A reader recently posed this question: I'm training for the NYC Triathlon with a group that raises money for the Leukemia & Lymphoma Society. What is the etiquette on soliciting people through Twitter or even Facebook to get donations? Is there a way, without breaking any major etiquette rules or harassing people, to help with my fundraising?
We like that you're asking, because we often come across people who are shameless marketers/self-promoters.
On Facebook, we suggest using the Causes application, which allows fundraising for any registered 501c(3) nonprofits. Send out ONE initial invitation to your Facebook network. For the friends who accept, we wouldn't send more than one message a week; less is better. It's OK the day before the event though, to ramp it up.
On Twitter, we would send out occasional tweets, or posts, to followers about how your training is going. Every now and then, include a link back to a site where they can donate. How often should you send out messages? That's up to you, but don't drown people with donation guilt.
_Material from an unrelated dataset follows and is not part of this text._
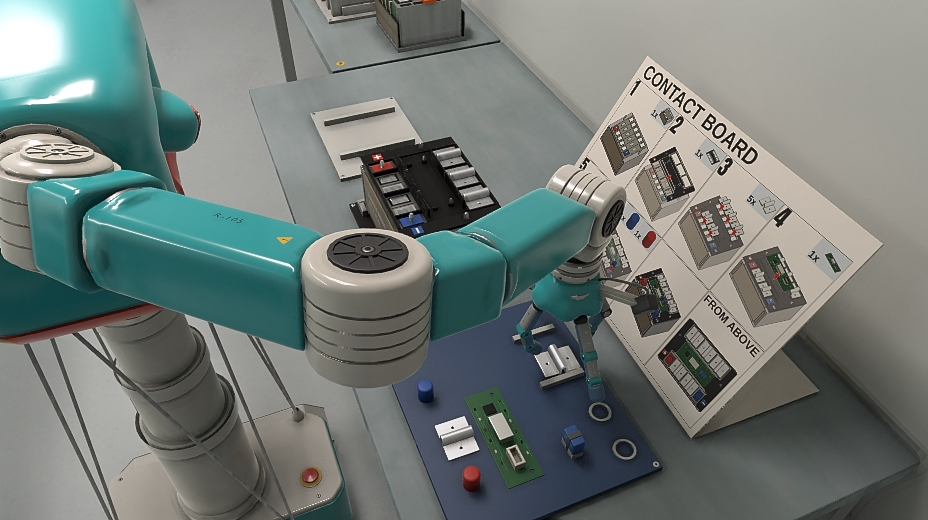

We would suggest spreading it out, a few times a week, at different times. Business hours have the highest traffic. Also, don't forget to send private direct messages to thank those who do donate.
But you can also reach out to new people. Use sites like search.twitter.com to find people near to you who might share an interest in your event. For example: search "marathon" and "Miami." Another site we use is twitter.grader.com/ .
If you want to go farther and promote an event, here's how we would do it: First, create a separate account apart from your personal account. That way, it's a clear line of communication between people who want to follow the event versus people who are following you.
By all means, you can and should cross-promote from your personal account about the event. But having one name that's strictly about your philanthropic efforts makes the branding crystal-clear.
After setting up the charity account, make several tweets about the event before you start marketing the account. Make sure its profile is filled out, including a logo.
Then you're ready to let your personal followers in on the other account. (This assumes you already have a personal account with a following. To grow our followers, we try to send out tweets that are funny, interesting, or otherwise add value. In short, good water-cooler conversation that's 140 characters or fewer.)